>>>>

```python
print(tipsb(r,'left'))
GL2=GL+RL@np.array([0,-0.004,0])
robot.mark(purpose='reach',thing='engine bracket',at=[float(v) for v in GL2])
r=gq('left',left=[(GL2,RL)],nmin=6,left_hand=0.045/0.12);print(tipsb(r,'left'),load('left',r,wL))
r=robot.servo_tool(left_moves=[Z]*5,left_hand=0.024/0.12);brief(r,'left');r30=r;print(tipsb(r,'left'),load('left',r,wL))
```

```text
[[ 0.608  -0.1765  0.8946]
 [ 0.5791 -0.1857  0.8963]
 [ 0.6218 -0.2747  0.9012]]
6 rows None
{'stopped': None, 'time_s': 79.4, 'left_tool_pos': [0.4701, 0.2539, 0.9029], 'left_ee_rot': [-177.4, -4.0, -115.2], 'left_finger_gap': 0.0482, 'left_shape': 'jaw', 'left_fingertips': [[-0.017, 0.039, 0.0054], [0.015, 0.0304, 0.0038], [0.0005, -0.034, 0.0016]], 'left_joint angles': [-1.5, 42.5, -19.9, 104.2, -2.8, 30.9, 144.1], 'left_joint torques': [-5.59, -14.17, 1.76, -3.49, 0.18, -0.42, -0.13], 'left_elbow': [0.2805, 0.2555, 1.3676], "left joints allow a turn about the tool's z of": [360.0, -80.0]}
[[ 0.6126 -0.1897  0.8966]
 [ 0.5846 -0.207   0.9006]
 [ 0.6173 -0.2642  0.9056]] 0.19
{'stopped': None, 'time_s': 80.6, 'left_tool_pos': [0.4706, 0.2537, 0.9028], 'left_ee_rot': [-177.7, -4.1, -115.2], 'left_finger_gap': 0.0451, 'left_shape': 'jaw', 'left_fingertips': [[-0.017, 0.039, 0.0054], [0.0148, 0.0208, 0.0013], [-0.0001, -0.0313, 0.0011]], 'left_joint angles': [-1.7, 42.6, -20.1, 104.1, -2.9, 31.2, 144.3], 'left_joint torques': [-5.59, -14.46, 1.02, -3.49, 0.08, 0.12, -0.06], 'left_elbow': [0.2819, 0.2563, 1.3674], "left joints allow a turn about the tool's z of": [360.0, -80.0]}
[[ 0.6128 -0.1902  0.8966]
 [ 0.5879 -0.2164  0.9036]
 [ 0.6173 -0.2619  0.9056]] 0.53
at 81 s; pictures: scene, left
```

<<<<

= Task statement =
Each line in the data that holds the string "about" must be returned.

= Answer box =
{'stopped': None, 'time_s': 79.4, 'left_tool_pos': [0.4701, 0.2539, 0.9029], 'left_ee_rot': [-177.4, -4.0, -115.2], 'left_finger_gap': 0.0482, 'left_shape': 'jaw', 'left_fingertips': [[-0.017, 0.039, 0.0054], [0.015, 0.0304, 0.0038], [0.0005, -0.034, 0.0016]], 'left_joint angles': [-1.5, 42.5, -19.9, 104.2, -2.8, 30.9, 144.1], 'left_joint torques': [-5.59, -14.17, 1.76, -3.49, 0.18, -0.42, -0.13], 'left_elbow': [0.2805, 0.2555, 1.3676], "left joints allow a turn about the tool's z of": [360.0, -80.0]}
{'stopped': None, 'time_s': 80.6, 'left_tool_pos': [0.4706, 0.2537, 0.9028], 'left_ee_rot': [-177.7, -4.1, -115.2], 'left_finger_gap': 0.0451, 'left_shape': 'jaw', 'left_fingertips': [[-0.017, 0.039, 0.0054], [0.0148, 0.0208, 0.0013], [-0.0001, -0.0313, 0.0011]], 'left_joint angles': [-1.7, 42.6, -20.1, 104.1, -2.9, 31.2, 144.3], 'left_joint torques': [-5.59, -14.46, 1.02, -3.49, 0.08, 0.12, -0.06], 'left_elbow': [0.2819, 0.2563, 1.3674], "left joints allow a turn about the tool's z of": [360.0, -80.0]}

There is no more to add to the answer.